“Wait!” Arthur shouted back, shifting his position, wiping his spare hand down the front of his jeans.
“Arthur, now!” Oliver screamed. “Open the door!” “F**k!”
Arthur reached forward, slamming his hand down on the handle and pushing hard.
The door to the RV swung open, the darkness waiting for them there, gaping and black. It must be a rectangle of light, looking from the other side.
Simon raised his knees like he was running, hurrying down the steps, his teeth gritted, eyes wild and afraid and—
Crack.
The mirror shattered.
“F**k!” Arthur screamed as the mirror jumped out of his hands, crashing back against the counter.
“Close the door!” Oliver’s frantic voice filled Red’s ears. “Simon, pull the rope!”
Simon scrabbled with it, the rope almost sliding through his hands.

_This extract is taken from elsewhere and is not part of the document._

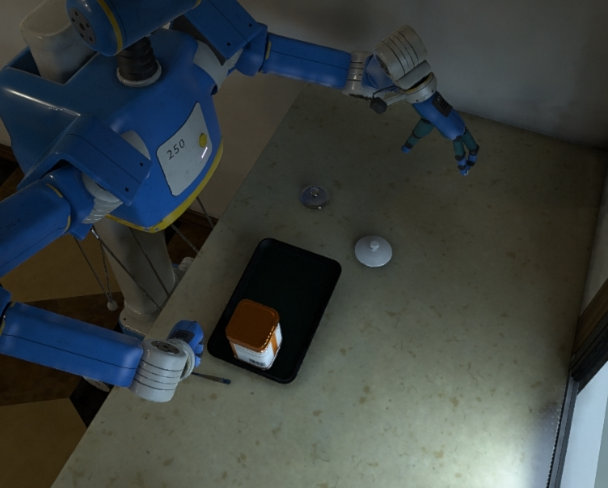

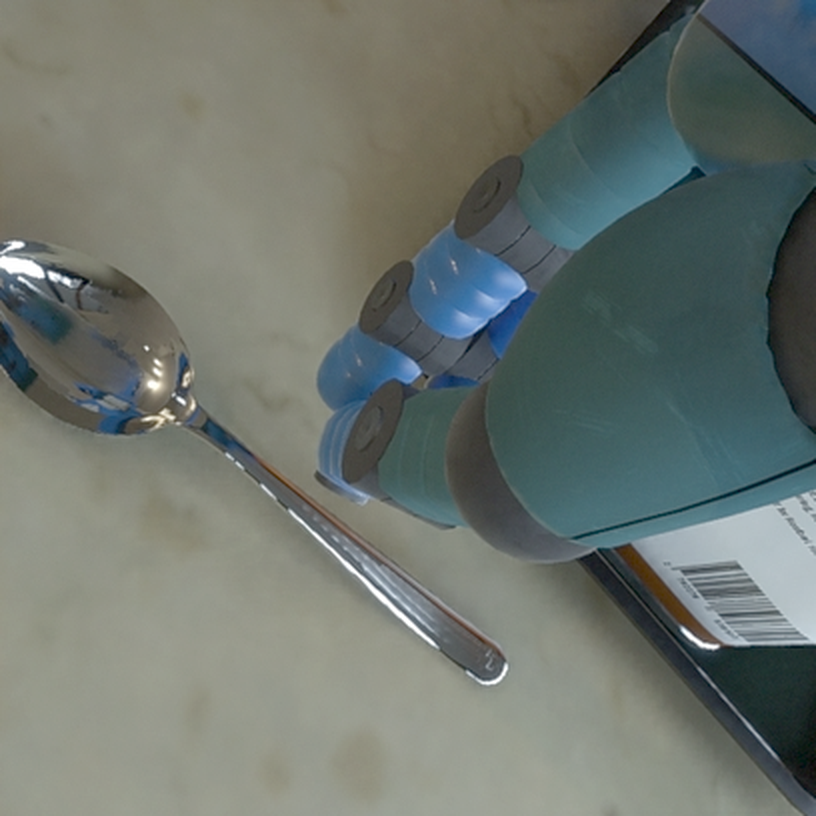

He fell back against the closet and he pulled.
The door slammed shut with a thump, lock clicking into place, sealing them inside once more.
“Holy fuck!” Simon said, sinking to the floor, laughing or crying Red couldn’t quite tell. “We did it.”
Arthur was bent double, breathing hard. His hands were pressed against his thighs, head hanging upside down. Was he all right?
“Who’s got it?” Oliver was standing now. “He shot! Who got the muzzle flash on their phone?”
Red pulled hers inside, slotting the mattress back into position. There was a bead of blood there on the see-through skin of her wrist, where the glass had pierced through. Her very own red dot.
She stopped the recording, phone twittering at her, the same sound from Maddy and Reyna. She navigated to the video file and pressed play.
“Get into—” “—Get into posi—”
“—Get into position,” Oliver’s voice said three times, overlapping.
Reyna’s video was playing half a second before hers, Maddy’s just after.
The sound of Red’s breath from the speaker at the bottom of her phone. Rustling as the image on-screen went from light to pitch-black, inside to out.
“Is every—”
“—Is everyone r—” “—Is everyone ready?”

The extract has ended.